ANS rose 11 cents Dec. 1 to close at $64.30, as WTI gained 77 cents to close at $59.32, and Brent slid three cents to close at $63.17.
ANS outpaced WTI and Brent Nov. 28, jumping 62 cents to close at $64.19, as WTI fell 10 cents to close at $58.55, and Brent edged seven cents higher to close at $63.20.
Nov. 27 was the Thanksgiving holiday in the United States.
On Nov. 26, ANS gained 54 cents to close at $63.57, as WTI gained 70 cents to close at $58.65, and Brent gained 65 cents to close at $63.13.
ANS plunged 86 cents to close at $63.03 Nov. 25, while WTI and Brent each plunged 89 cents to close at $57.95 and $62.48 respectively.
WoodMac sees oversupply leading to underinvestment Wood Mackenzie's short-term oil market narrative into 2016 said too much supply will lead to consequently weak prices, and to the inevitable response of corporates to cut costs and investment, Simon Flowers, WoodMac chairman, chief analyst, and author of The Edge said, writing in The Edge Dec. 3.
Flowers said the outlook for oil demand beyond -- certainly into the next decade -- looks more robust than it has for some time, with positive implications for the entire value chain.
He asked Douglas Thyne, oil supply research director, and Alan Gelder, SVP for refining, chemicals & oil markets, "Why does the outlook for oil demand look firmer today?"
The pair said two factors suggest that demand will be more resilient than many had expected in the aftermath of the Paris Agreement a decade ago.
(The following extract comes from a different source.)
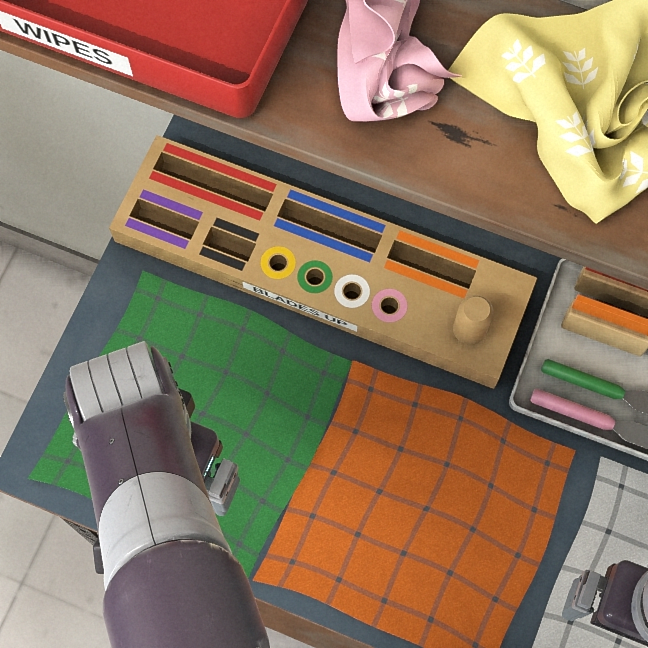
"First, the war in Ukraine forced a readjustment of energy policy around the energy trilemma," they said. "Many governments have skewed policy towards energy security and affordability over sustainability, strengthening hydrocarbons' hold on the energy market." "Second -- a symptom of the slow pace of the unfolding energy transition -- is the modest penetration rate of electric vehicles and e-trucks in most countries, except China," they said. "That's supporting demand for gasoline and diesel, which together constitute over half of global oil consumption."